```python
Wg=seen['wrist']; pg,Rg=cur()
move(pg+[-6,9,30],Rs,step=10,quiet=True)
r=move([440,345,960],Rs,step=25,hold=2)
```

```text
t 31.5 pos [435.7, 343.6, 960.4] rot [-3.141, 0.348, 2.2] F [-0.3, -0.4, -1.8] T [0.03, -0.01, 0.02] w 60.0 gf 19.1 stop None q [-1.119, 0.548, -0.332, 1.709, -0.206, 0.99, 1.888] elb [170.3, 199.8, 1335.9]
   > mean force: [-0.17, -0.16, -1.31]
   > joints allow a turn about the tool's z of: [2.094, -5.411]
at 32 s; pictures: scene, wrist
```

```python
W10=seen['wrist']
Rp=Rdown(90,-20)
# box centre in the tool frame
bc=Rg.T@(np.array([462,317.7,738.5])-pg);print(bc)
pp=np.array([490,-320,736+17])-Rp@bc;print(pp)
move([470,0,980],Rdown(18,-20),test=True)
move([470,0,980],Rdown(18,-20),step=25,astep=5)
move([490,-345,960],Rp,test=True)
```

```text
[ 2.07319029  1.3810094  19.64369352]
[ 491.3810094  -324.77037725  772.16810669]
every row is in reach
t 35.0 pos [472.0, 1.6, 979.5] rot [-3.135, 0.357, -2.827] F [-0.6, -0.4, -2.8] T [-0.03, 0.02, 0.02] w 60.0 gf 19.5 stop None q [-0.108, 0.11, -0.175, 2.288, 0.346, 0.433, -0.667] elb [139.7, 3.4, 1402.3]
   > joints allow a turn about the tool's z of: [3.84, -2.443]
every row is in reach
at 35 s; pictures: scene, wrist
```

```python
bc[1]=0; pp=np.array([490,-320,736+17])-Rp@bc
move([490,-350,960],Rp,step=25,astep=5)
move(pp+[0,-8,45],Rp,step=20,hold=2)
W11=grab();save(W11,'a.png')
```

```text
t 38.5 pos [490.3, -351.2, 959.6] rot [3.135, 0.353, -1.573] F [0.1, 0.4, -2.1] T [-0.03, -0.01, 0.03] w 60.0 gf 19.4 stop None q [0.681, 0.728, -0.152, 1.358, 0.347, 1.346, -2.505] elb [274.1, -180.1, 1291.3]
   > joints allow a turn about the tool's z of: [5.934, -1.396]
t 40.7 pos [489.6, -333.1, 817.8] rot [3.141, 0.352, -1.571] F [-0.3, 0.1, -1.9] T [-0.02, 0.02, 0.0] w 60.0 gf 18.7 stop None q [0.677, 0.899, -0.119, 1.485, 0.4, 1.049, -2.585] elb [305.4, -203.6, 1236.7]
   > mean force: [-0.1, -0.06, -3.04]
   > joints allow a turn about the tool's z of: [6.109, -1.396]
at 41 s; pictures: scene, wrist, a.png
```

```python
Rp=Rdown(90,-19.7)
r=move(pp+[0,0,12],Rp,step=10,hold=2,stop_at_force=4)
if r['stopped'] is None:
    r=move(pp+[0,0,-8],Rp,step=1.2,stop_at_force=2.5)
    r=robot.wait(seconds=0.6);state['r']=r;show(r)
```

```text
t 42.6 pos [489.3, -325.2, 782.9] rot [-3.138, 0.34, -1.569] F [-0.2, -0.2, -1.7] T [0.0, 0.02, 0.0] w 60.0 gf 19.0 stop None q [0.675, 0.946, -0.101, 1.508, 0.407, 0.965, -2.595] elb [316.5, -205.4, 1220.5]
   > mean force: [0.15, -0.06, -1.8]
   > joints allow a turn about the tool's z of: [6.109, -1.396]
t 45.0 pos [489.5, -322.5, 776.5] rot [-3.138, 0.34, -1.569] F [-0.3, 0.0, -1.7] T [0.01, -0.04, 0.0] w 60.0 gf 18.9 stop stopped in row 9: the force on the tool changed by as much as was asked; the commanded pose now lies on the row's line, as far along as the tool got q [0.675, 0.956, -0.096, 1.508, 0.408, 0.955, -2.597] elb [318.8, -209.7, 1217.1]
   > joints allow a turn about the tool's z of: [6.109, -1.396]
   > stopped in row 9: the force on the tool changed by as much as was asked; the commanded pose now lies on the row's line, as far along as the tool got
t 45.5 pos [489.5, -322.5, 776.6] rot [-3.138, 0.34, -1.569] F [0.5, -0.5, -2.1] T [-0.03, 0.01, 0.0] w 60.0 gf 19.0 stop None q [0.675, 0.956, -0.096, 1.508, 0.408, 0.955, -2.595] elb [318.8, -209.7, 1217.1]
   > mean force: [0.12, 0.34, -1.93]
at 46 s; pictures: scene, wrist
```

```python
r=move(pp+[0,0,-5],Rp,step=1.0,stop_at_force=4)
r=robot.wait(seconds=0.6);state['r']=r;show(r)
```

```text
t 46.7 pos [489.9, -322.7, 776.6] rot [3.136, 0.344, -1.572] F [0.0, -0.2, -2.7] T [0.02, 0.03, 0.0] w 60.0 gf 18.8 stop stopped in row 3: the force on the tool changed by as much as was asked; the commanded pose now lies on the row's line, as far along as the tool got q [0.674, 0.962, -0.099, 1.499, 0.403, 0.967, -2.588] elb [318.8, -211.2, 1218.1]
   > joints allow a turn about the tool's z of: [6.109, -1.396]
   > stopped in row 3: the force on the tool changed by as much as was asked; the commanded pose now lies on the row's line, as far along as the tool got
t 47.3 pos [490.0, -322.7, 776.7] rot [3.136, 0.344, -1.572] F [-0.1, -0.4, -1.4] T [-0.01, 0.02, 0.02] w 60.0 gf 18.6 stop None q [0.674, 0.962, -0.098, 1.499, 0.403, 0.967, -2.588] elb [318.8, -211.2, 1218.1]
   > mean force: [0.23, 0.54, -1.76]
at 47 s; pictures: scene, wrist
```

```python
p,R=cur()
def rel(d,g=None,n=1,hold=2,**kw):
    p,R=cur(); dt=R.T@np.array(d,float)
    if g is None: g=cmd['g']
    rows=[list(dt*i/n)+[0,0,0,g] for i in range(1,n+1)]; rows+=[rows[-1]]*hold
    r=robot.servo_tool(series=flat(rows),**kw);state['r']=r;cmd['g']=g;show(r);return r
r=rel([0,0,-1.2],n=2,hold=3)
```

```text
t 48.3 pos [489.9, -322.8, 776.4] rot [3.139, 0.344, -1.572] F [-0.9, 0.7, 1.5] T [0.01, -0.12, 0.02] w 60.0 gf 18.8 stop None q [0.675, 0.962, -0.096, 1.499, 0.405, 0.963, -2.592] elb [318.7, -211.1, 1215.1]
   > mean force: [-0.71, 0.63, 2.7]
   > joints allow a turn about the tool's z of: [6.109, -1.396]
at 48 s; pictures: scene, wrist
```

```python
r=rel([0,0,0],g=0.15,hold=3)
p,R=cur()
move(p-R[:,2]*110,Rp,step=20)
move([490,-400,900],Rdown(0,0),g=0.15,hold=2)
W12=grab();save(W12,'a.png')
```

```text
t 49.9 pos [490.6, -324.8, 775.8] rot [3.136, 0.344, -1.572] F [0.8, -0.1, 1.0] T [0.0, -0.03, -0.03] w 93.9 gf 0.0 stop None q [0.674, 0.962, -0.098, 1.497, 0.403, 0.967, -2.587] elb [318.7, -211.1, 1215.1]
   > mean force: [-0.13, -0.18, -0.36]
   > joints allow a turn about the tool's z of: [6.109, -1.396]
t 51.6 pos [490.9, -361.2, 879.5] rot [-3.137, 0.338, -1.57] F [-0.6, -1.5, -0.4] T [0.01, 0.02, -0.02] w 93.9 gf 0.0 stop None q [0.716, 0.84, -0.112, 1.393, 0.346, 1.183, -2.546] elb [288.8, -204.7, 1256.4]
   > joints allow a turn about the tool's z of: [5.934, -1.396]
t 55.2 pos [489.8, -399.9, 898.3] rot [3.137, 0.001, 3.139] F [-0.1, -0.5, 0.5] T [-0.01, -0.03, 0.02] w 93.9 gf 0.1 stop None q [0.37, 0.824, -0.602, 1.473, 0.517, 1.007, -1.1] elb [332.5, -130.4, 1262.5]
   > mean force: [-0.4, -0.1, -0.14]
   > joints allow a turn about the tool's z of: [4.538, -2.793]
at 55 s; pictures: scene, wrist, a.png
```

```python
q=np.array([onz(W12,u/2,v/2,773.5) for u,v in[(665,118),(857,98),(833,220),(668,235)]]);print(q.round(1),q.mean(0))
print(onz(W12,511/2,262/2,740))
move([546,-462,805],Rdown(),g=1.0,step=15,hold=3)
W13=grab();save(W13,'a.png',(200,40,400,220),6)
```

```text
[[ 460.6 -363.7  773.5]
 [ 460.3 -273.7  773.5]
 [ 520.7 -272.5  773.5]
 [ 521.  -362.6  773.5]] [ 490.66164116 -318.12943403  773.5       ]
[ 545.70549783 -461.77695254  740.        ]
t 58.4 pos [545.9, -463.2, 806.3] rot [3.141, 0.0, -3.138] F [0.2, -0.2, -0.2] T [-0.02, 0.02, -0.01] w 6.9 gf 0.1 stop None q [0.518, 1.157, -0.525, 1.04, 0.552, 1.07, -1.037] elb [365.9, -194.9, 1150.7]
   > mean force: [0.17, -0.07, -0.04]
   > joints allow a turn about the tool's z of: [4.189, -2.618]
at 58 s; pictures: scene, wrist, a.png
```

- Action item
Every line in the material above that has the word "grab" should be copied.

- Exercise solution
W11=grab();save(W11,'a.png')
W12=grab();save(W12,'a.png')
W13=grab();save(W13,'a.png',(200,40,400,220),6)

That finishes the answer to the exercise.